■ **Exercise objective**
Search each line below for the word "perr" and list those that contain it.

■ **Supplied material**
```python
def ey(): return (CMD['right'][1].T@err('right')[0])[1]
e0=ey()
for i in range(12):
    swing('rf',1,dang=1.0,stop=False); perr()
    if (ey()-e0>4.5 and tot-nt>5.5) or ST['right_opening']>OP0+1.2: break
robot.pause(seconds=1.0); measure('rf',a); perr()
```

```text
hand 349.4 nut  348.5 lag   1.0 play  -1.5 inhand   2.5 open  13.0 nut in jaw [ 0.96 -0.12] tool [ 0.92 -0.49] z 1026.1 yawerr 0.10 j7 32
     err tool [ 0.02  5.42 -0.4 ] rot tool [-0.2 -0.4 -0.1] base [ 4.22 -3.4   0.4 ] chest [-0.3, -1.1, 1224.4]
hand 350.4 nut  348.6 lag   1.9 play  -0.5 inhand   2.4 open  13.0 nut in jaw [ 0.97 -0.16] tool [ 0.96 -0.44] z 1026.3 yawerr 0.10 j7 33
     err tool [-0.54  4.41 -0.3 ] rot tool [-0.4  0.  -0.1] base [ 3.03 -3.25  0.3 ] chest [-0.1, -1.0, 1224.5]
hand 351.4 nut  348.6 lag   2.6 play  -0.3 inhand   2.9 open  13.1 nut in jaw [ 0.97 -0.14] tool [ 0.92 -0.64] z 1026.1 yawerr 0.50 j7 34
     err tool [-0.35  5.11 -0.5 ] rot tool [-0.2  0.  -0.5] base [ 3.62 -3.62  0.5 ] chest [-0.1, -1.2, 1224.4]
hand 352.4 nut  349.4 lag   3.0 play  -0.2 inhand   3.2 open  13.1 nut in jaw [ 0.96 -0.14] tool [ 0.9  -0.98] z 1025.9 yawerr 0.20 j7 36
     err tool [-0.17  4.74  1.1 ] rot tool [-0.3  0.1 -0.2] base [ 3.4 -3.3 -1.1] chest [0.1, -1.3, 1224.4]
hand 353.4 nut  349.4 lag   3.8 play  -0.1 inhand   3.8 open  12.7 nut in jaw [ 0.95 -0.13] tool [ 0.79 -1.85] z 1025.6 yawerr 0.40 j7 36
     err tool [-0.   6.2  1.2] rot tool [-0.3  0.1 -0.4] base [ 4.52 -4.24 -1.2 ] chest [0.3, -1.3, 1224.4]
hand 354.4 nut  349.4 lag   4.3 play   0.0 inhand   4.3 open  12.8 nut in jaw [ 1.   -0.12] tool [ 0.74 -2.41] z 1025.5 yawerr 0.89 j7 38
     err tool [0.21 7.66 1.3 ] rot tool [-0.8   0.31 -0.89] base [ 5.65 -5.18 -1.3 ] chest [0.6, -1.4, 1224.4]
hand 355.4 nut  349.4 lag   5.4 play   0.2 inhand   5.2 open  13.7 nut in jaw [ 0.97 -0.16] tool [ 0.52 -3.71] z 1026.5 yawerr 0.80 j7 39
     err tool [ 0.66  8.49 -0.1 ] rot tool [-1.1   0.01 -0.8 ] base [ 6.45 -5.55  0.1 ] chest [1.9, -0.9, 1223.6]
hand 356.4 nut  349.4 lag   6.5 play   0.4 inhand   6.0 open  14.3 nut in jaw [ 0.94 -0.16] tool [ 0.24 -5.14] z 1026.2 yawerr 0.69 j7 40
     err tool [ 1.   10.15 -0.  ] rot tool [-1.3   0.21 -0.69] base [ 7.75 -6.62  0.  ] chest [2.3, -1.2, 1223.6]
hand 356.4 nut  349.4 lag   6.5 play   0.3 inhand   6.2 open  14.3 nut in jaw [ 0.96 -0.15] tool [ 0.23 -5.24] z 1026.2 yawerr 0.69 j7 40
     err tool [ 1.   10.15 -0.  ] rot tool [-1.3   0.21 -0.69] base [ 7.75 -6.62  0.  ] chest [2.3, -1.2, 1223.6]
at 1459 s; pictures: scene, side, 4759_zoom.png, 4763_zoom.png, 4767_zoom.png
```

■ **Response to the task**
    swing('rf',1,dang=1.0,stop=False); perr()
robot.pause(seconds=1.0); measure('rf',a); perr()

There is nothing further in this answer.